2人のエスコバル

カルテルとの麻薬戦争下、コロンビアが殺人事件発生率で世界チャンピオンになっていた時代、コロンビアサッカーナショナルチームは、国に新しいイメージを与えるという義務を負っていた。続く突然かつ不可解な勝利への上昇により、何十年もの沈黙にあったコロンビアチームは世界の列強諸国の隣に躍り出る。この成功の裏には二人の男の存在があった。二人のエスコバル—チームの主将で花形プレーヤーのアンドレス・エスコバルと、ナルコ・フットボールを発明した、悪名高い麻薬王パブロ・エスコバルだった。しかし国民がコロンビアに1994年ワールドカップ優勝と、世界における母国のイメージの改善という二つの賭けの勝利を期待していたその時、アンドレス・エスコバルが殺害され、国民の希望は打ち砕かれたのだった。勝利から悲劇へ。『The Two Escobars』はスポーツと犯罪の隠れたつながりの核心に迫り、アンドレスの殺害事件とパブロの驚くべき関係を明らかにする、勇気ある捜査である。(カンヌ国際映画祭HPより)


サッカーのドキュメンタリーだけでなく麻薬組織の社会問題のドキュメントでもありました。
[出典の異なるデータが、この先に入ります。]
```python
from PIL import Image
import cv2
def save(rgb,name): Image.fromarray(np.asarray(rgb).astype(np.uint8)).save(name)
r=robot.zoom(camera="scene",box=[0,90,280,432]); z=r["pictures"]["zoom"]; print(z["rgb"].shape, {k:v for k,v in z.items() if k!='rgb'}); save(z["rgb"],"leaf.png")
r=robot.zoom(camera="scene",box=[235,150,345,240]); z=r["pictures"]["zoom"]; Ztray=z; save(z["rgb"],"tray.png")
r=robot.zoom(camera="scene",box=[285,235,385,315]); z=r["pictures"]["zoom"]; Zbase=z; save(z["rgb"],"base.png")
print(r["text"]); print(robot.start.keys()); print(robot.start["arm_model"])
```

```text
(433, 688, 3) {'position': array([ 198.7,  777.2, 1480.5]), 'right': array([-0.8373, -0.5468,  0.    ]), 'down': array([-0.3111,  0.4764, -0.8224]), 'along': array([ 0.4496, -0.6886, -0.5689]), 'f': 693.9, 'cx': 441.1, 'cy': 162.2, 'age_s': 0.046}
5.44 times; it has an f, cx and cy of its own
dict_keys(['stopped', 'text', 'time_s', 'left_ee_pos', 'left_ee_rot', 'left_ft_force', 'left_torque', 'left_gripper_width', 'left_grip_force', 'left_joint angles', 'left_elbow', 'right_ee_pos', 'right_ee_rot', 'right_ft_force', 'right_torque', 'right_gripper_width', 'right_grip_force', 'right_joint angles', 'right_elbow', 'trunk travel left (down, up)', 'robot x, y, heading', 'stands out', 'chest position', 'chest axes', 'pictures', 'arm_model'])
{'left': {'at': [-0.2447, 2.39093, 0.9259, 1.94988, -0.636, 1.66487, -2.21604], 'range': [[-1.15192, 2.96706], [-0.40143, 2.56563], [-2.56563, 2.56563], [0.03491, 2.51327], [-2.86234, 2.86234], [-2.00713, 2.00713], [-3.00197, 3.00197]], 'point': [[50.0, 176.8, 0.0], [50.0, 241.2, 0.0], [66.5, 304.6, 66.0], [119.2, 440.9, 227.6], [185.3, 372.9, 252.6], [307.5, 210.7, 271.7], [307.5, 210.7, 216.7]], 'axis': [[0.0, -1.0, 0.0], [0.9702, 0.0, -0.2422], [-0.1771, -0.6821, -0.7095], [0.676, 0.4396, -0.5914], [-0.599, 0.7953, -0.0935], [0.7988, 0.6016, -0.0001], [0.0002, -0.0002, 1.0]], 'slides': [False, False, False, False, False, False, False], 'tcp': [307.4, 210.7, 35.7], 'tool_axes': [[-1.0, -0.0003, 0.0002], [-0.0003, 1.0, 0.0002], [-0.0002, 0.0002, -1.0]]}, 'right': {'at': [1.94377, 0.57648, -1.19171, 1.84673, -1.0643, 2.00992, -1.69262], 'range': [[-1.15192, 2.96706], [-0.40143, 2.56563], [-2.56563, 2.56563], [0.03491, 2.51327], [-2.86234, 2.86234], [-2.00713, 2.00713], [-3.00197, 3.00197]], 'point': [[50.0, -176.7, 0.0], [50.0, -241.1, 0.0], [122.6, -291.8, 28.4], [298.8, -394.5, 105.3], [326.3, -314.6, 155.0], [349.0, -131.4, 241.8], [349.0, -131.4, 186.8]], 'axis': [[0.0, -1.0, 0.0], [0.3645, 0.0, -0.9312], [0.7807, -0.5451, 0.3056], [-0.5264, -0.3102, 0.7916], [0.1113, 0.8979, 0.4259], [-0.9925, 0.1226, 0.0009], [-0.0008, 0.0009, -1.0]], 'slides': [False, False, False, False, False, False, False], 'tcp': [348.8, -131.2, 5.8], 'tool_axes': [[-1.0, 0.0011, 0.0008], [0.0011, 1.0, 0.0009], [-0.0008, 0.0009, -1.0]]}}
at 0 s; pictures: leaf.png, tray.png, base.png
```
衝撃だし、インタビュー以外は全て当時の映像で素晴らしいドキュメンタリーでした。


サッカークラブを使っての資金洗浄の方法はそんな方法をしていたんだ~って感じです。

肯定するわけではありませんが、その資金を使って優秀な選手をコロンビアに集めたことでサッカーレベルの向上に繋がったのは良かったし、パブロは慈善事業に積極的だったので家もなくゴミ山に住んでいた人たちに住宅地を建設し与えるなど、貢献も見逃せませんでした。

暗殺などしたことで、政府等から目をつけられましたけど圧倒的な力を持った彼が死んだことで裏社会の枷が外れて無法状態になったのは皮肉でした。


アンドレアスを始め代表選手たちは国のイメージを回復させるために頑張っていたんですが、まさかワールドカップ中にもあの選手は使うなといった脅迫があったなんて・・・

サッカー界では有名なオウンゴールをしたことで暗殺された話の真相もそうだったのかって感じです。


この映画で初めてイギータのスコーピオンキック見ましたが、すごい。

味方はすごくハラハラしますね。